Letty presses her fingers against the glass windowpane and wonders, idly, how hard she would have to press to shatter it.

***

“I loved Perpetual for its deftly focussed anger, suffused with love, about feminism, mothers / daughters, breaking glass ceilings and the politics of boredom. Written with intense energy, propulsive, assured; like a one-take, super-slo-mo, opening shot, a teaser-trailer for a movie not-yet-made, the future shimmers in every moment. This is what it feels like to be young. This is a voice I want to hear more from.”  Nicola Baldwin, Playwright & Scriptwriter

‘Perpetual’ is a senior Orwell Youth Prize 2020 Runner Up, responding to the theme ‘The Future We Want’.

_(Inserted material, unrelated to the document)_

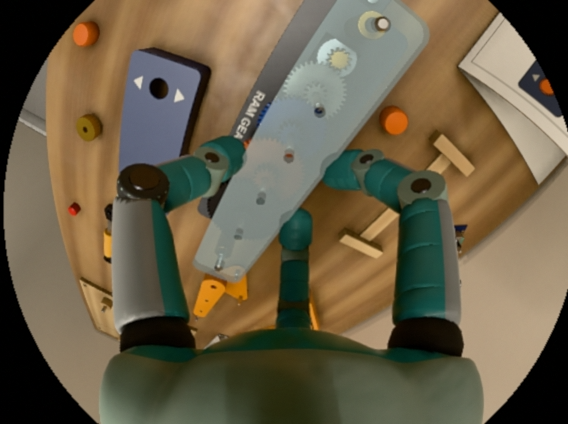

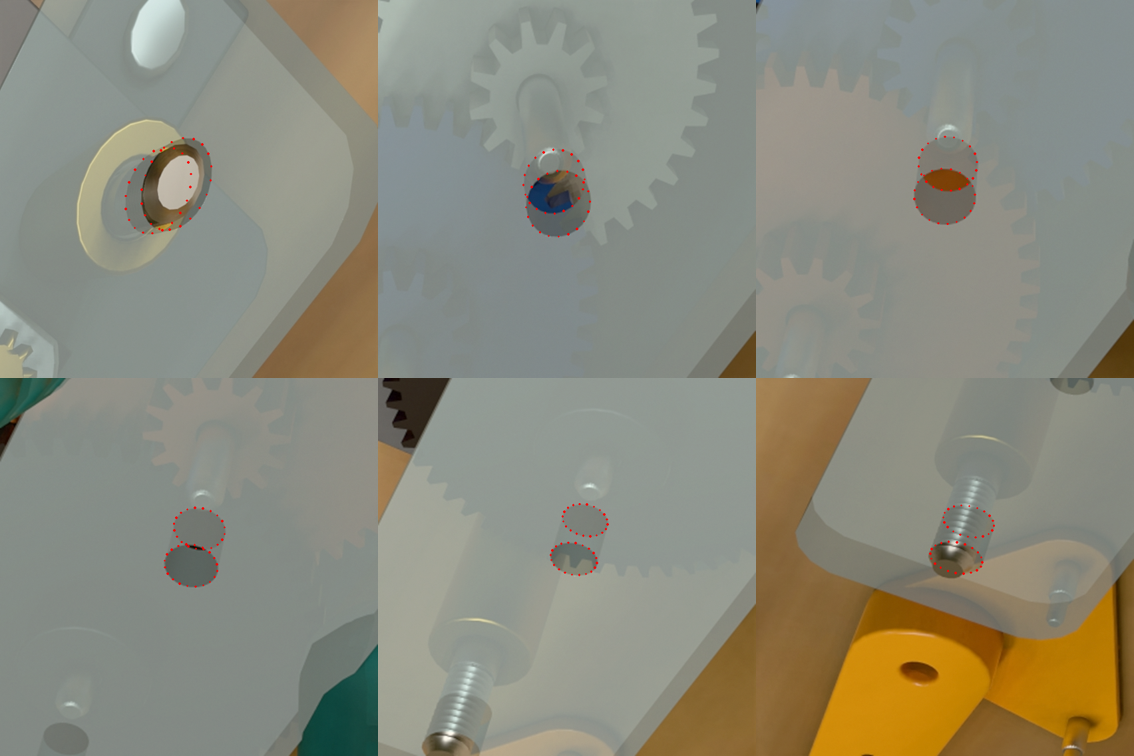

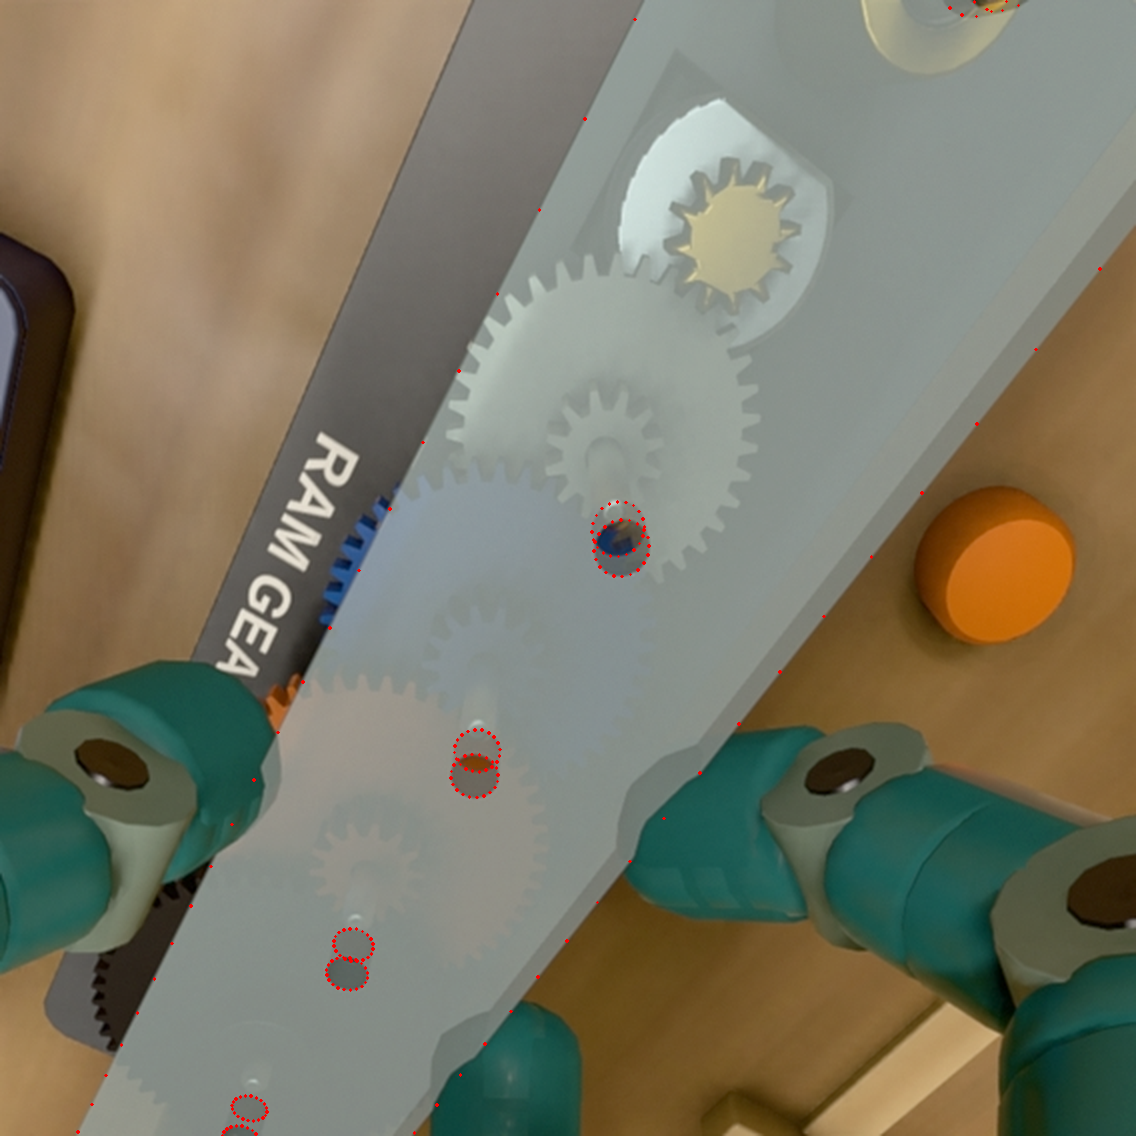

What inspired your piece? 
My piece was inspired by wanting to put a darker and slightly more pessimistic twist on the ‘future we want’ prompt, which sounds almost inherently optimistic. I also wanted to feature a more unconventional protagonist, with an outlook on life I felt I hadn’t necessarily seen portrayed all that much before.
What prompted you to pick fiction as your form?
I chose fiction, because I felt that taking a creative slant on the prompt would allow me to explore it in a more inventive way than an essay might have, and come up with different scenarios I couldn’t have written about otherwise. It also gave me more room to flesh out the characters and situations I was seeking to write than poetry might have, and let me establish a stronger narrative voice.
Given the global pandemic, has your idea about the future you want changed since you wrote the piece?
Yes – I think my idea of the future I want is now more tied to mundane things like being able to socialise! It seems like everybody’s expectations for the future have been dramatically reshaped, and not in a good way, but we just have to hope that as time passes, we gradually draw closer to a return to normality.